第3話 グループ
自宅に帰った後、急いで私服に着替え、待ち合わせ場所へ向かう。
「若菜~! 遅い~!!」
「ごめ~ん!!」
千絵と綾乃の3人で、近くにあるファミレスへ行き、食事をとっていた。
話の内容は、入学式のことばかりだったんだけど、話をすればするほどさっき起きたことを思い出し、人知れずイライラしていた。
『初対面の人に軽く見られるとか… ホントしつこかったしマジ最悪…』
ストローでアイスティの中に入っていた氷に八つ当たりをしていると、綾乃がスッとメニューを差し出してくる。
「デザート何する? この前奢ってくれたから、今日は奢るよ」
綾乃は何かを察知したのか、苦笑いを浮かべながらそう言い切り、3人で話しながらメニューを眺めていた。
翌日。
昨日のことがあったせいか、気乗りしないまま学校へ。
教室に入ると、私の席には昨日しつこく番号を聞いてきた井口君が座り、隣の席の鈴本君と話をしている。
軽くうんざりしながら自分の席に向かうと、井口君が切り出してきた。
「おはよ」
返事をしないまま鞄を机にかけると、井口君はいきなり私の鞄を手に取り、鞄につけていた猫のバッグチャームを見始める。
「猫好き? 確かスマホケースも猫だったよね? もしかして飼ってる?」
返事をすることなく鞄を奪い取り、教室を飛び出した。
『もう… マジで最低だ… あのナンパ師、ホントなんなの…』
女子トイレの中でしゃがみ込み、頭を抱えていると、予鈴が鳴り響く音が聞こえる。
急ぎ足で教室に戻り、井口君の姿がいないことを確認した後、自分の席についていた。
授業を終え、休み時間になると同時に、井口君は当たり前のように私の教室にきては、私の隣に立ち、鈴本君と話をしていた。
そのまま鈴本君と話をし続けてくれればいいんだけど、何かにつけて私に話しかけてくる。
「チャリ通ってことは家近い?」
「・・・・」
「若菜ちゃん、聞いてる? 若菜ちゃんってば。 聞いてんの?」
「聞いてません! 気安く名前で呼ばないでください!」
「んじゃなんて呼べばいい?」
「呼ばないでください!!」
怒鳴りつけるように言った後、教室を飛び出し、女子トイレでため息をついていた。
『なんなんだよもぉ… って、あれと3年間一緒ってことだよね? お父さんに頼み込んで、私立に転校させてもらおうかな…』
がっかりと肩を落としていると、一人の女子生徒がトイレに現れ、声をかけてきた。
「三浦さん、昨日から大変だね… あ、私、同じクラスの酒井結衣子。 よろしくね」
「…ども」
「井口君のグループって、不良っぽくてちょっと怖いよね。 警戒する気持ち、すんごいわかるよ」
その後も酒井さんと少しだけ話、チャイムが鳴る直前に、教室へ向かっていたんだけど、私の席には当たり前のように座る、井口君の姿…
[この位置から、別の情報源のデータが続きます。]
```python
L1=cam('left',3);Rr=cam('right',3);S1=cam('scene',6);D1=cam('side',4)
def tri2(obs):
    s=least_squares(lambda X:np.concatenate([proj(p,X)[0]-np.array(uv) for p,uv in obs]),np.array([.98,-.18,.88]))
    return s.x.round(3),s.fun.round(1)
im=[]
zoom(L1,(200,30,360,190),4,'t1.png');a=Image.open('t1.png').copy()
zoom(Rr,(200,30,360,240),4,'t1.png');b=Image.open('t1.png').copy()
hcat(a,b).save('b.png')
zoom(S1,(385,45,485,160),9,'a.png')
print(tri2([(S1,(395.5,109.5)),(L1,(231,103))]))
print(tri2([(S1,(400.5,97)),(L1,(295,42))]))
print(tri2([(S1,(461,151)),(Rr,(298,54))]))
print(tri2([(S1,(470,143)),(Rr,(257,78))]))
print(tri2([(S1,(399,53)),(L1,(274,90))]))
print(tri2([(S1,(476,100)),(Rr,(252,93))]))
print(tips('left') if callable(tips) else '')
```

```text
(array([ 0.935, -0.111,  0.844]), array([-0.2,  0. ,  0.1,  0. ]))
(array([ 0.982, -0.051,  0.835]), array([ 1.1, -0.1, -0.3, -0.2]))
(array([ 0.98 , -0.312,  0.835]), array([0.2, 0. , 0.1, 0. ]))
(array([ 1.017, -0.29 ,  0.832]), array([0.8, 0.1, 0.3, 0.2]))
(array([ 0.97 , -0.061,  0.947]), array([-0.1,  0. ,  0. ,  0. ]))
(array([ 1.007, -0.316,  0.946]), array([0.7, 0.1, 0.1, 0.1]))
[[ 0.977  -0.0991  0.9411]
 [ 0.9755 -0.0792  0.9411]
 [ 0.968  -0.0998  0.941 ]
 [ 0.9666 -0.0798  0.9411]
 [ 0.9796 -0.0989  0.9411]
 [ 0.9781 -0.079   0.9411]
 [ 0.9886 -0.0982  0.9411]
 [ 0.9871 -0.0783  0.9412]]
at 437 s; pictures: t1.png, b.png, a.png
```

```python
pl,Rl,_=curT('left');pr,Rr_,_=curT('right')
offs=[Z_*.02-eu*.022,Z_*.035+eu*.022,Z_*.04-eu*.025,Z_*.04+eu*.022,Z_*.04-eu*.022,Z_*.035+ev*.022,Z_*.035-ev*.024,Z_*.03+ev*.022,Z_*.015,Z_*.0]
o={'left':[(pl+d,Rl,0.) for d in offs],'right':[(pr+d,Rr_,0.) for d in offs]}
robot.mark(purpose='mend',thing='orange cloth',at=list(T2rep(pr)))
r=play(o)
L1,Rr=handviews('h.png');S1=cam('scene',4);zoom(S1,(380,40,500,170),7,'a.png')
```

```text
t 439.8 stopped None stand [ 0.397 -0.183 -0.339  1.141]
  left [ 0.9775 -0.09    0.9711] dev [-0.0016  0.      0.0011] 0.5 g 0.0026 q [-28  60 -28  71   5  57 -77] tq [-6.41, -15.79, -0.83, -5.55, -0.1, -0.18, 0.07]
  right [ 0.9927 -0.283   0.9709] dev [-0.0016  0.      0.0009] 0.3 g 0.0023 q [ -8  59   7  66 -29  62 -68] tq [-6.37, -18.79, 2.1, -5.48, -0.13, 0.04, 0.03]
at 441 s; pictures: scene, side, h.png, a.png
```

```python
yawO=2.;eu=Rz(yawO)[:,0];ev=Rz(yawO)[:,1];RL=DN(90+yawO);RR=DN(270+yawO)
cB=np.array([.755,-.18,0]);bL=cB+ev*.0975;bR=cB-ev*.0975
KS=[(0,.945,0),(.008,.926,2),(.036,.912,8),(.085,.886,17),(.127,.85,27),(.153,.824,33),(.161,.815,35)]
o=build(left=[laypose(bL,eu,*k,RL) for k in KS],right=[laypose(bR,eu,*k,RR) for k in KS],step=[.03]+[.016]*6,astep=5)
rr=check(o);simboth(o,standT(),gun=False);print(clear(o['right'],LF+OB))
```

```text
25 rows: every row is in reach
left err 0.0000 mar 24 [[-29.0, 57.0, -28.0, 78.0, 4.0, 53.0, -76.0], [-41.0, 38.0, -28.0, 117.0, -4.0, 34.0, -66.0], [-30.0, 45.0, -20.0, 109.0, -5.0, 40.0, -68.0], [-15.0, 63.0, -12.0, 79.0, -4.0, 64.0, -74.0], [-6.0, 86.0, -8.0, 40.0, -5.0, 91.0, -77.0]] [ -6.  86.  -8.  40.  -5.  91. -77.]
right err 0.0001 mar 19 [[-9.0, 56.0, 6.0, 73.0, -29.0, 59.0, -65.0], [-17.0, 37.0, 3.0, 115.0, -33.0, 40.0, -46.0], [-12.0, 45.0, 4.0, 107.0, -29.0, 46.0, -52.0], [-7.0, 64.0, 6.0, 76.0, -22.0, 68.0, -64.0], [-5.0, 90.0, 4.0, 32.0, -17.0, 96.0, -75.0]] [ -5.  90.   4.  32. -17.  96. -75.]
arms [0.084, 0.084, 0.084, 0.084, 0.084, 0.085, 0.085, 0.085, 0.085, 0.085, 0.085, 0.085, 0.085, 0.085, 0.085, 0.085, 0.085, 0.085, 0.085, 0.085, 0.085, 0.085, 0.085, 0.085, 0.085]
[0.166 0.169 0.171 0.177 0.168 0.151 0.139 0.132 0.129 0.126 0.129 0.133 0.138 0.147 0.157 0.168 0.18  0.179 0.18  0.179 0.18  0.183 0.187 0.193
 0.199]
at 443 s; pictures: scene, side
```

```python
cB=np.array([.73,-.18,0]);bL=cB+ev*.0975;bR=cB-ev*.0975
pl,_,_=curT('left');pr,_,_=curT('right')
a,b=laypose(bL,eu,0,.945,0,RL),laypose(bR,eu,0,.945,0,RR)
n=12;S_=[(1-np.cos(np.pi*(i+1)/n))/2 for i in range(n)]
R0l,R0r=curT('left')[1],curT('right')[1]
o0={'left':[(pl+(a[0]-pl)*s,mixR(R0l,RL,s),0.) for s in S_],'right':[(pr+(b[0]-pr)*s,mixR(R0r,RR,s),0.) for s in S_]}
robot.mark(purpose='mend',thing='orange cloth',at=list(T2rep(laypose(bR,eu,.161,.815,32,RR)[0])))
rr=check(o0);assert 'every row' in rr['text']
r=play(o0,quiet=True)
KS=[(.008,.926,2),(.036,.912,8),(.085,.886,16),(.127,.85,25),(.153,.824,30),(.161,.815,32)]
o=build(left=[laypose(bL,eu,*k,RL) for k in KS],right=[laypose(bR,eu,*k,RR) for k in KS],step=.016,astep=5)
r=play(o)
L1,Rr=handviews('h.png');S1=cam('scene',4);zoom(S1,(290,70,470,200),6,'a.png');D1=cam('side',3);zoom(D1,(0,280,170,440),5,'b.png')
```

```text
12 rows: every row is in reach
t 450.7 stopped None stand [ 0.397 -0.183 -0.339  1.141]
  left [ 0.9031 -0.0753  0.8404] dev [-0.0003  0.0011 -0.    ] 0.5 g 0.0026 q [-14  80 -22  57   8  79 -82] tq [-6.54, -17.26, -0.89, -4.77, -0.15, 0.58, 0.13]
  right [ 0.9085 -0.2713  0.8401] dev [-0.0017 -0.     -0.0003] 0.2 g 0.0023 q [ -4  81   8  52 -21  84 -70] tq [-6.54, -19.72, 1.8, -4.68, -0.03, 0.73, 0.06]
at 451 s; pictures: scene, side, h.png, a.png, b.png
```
自分の席には戻らず、時間ギリギリまで酒井さんの横に立ち、話をし続けていた。
このことがきっかけで、休み時間が来ると同時に、酒井さんの元へ行き、自然と出来上がった同じクラスの女子4人で話をするようになったんだけど、井口君は当たり前のように私の席に座る。
昼休みには、女子グループで屋上の手前にある踊場へ行き、立ち入り禁止ラインギリギリの位置でお弁当を食べていた。
お弁当を食べながら話していると、矢野朋美ちゃんが切り出してきた。
「若菜ちゃんって、彼氏いるの?」
その言葉と同時に、愛子と健太君のことを思い出し、お弁当を食べる手が止まってしまった。
「もしかして別れたばっか?」
椎名美穂ちゃんの言葉にため息をつき、顔を横に振る。
「全然違うよ。 彼氏もいないし…」
「そっかぁ… そういえば、H組の渡辺愛子ちゃんと同じ中学だったよね? あんまり話してないけど、仲良くなかった?」
「…どうだろね」
ため息を押し殺すようにお茶を飲み、4人で話し続けていた。